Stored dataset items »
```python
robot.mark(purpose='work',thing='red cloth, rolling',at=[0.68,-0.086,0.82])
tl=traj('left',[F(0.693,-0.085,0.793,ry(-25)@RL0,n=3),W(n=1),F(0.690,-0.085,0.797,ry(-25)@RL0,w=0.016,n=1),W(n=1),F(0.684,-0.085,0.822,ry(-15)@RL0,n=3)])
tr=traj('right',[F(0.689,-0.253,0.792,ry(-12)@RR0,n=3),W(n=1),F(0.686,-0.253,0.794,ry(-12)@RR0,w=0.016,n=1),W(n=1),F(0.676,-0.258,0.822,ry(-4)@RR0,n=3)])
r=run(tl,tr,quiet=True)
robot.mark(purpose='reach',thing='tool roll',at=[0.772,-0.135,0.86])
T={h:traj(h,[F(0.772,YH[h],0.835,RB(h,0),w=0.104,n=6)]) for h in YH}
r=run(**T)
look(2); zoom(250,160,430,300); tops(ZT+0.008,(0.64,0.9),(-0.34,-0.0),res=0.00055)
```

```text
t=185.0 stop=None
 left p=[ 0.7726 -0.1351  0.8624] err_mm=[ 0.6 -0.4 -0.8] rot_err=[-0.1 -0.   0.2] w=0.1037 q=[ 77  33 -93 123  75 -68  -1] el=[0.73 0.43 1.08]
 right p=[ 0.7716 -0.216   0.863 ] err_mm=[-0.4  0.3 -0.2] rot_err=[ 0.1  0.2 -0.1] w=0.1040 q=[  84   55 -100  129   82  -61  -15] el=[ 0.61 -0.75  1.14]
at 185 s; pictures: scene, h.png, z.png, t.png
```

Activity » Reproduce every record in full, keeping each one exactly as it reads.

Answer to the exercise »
```python
robot.mark(purpose='work',thing='red cloth, rolling',at=[0.68,-0.086,0.82])
tl=traj('left',[F(0.693,-0.085,0.793,ry(-25)@RL0,n=3),W(n=1),F(0.690,-0.085,0.797,ry(-25)@RL0,w=0.016,n=1),W(n=1),F(0.684,-0.085,0.822,ry(-15)@RL0,n=3)])
tr=traj('right',[F(0.689,-0.253,0.792,ry(-12)@RR0,n=3),W(n=1),F(0.686,-0.253,0.794,ry(-12)@RR0,w=0.016,n=1),W(n=1),F(0.676,-0.258,0.822,ry(-4)@RR0,n=3)])
r=run(tl,tr,quiet=True)
robot.mark(purpose='reach',thing='tool roll',at=[0.772,-0.135,0.86])
T={h:traj(h,[F(0.772,YH[h],0.835,RB(h,0),w=0.104,n=6)]) for h in YH}
r=run(**T)
look(2); zoom(250,160,430,300); tops(ZT+0.008,(0.64,0.9),(-0.34,-0.0),res=0.00055)
```

```text
t=185.0 stop=None
 left p=[ 0.7726 -0.1351  0.8624] err_mm=[ 0.6 -0.4 -0.8] rot_err=[-0.1 -0.   0.2] w=0.1037 q=[ 77  33 -93 123  75 -68  -1] el=[0.73 0.43 1.08]
 right p=[ 0.7716 -0.216   0.863 ] err_mm=[-0.4  0.3 -0.2] rot_err=[ 0.1  0.2 -0.1] w=0.1040 q=[  84   55 -100  129   82  -61  -15] el=[ 0.61 -0.75  1.14]
at 185 s; pictures: scene, h.png, z.png, t.png
```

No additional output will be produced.